Most of us assume non-standard is someone else’s problem but this catch-all descriptive term is slowly going mainstream something that has been hastened by the recent pandemic. Before lockdown, the number of people falling into the non-standard category had been steadily increasing, typically categorised as people or circumstances that don’t conform to the perceived norm, I say perceived because this view is rapidly becoming outdated. Since the lockdown however, the number of people who have lost their job or suffered financial loss as a result has increased resulting in more people with impaired credit. The thing is non-standard can mean different things to different people, but the lines are becoming blurred when it comes to lending and insurance.
The historic association with non-standard lending was typically categorised with terms such as near prime, sub prime plus a myriad of different colours of the same but following the banking crisis in 2008 terms like this all but disappeared. For a while it remained under the radar being serviced to some extent by the second charge market, but more recently there has been a re-emergence of this type of lending but today typically described as non-standard.

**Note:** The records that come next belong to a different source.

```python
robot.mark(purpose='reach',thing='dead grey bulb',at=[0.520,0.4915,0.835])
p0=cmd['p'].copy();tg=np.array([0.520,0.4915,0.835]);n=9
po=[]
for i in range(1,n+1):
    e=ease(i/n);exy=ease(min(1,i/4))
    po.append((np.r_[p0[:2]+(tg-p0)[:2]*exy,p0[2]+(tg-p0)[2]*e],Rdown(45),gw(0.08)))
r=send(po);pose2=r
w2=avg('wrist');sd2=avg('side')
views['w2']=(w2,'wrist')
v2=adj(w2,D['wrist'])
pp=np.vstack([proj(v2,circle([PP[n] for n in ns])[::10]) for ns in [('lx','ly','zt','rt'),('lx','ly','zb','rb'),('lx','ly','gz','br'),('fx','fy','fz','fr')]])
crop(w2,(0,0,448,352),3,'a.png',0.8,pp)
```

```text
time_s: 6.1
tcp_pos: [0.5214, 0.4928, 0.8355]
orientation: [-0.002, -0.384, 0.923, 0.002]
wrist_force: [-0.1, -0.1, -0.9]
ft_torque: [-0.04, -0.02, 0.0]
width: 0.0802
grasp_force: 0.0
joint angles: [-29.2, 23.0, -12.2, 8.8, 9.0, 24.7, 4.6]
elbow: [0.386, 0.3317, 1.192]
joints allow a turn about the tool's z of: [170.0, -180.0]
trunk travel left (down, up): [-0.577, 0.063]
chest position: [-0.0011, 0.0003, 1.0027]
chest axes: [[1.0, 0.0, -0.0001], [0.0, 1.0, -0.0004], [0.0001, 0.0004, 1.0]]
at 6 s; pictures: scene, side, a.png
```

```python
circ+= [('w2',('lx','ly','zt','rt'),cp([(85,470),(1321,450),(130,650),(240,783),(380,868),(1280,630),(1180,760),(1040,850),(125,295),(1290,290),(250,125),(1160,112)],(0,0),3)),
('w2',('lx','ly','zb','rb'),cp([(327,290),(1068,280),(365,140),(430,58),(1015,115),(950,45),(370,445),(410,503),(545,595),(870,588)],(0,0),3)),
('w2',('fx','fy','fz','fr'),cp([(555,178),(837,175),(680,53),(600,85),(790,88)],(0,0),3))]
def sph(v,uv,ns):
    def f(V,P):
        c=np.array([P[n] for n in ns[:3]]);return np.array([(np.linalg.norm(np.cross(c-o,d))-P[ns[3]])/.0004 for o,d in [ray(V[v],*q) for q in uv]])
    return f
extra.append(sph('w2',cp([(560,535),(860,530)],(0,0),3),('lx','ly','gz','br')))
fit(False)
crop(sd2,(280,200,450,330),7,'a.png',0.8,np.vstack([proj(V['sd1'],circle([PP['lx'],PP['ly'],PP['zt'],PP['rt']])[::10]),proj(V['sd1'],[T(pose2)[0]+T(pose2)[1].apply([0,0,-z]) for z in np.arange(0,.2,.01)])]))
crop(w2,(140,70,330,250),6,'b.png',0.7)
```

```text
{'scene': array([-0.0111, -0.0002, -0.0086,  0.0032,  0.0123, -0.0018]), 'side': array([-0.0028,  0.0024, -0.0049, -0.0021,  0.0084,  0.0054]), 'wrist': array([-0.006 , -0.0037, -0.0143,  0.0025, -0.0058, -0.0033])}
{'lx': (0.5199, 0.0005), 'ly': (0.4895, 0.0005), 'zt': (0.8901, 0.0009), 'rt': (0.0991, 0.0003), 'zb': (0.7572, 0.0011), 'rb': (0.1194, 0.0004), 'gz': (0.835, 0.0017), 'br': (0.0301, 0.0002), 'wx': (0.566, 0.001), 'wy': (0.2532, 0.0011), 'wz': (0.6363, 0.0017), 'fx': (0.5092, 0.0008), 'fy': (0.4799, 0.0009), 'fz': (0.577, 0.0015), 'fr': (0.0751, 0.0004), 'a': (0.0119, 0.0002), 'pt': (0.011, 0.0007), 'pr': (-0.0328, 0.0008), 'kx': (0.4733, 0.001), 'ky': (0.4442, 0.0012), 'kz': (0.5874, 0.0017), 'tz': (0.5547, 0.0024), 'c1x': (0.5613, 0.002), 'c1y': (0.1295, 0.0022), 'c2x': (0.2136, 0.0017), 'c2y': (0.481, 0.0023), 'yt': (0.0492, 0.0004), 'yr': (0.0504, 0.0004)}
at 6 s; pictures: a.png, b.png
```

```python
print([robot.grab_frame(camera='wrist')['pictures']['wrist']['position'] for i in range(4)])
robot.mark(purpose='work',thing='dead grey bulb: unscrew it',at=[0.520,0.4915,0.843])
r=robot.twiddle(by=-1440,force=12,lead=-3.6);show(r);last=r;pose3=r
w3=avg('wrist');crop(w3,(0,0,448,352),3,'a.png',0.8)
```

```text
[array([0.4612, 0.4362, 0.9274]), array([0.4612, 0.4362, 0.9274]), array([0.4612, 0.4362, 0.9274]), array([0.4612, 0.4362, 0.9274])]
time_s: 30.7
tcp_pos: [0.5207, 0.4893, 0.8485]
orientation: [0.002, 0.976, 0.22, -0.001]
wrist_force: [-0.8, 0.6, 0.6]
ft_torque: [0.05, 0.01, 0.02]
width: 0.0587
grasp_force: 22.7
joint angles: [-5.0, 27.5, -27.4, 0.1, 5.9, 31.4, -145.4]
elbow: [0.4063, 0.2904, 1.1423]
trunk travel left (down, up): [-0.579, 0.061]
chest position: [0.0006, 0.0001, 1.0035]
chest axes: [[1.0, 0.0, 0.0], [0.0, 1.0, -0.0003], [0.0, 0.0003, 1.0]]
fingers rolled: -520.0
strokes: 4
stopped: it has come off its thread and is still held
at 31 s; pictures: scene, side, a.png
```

In insurance terms non-standard was a term typically used to describe a property risk that did not conform to the normal type of construction, thatched roofs, or properties susceptible to flooding or subsidence, however, as the data available to insurers continues to evolve more and more property types and indeed individual policyholder profiles and lifestyles are also being swept up under the non-standard banner. Again, the pandemic will force more people into the non-standard category whether that be due to financial circumstances or simply changes in the way they work, for example it is estimated that working from home will remain a much more popular option long after the pandemic has passed and this is something traditional household policies have struggled to cover.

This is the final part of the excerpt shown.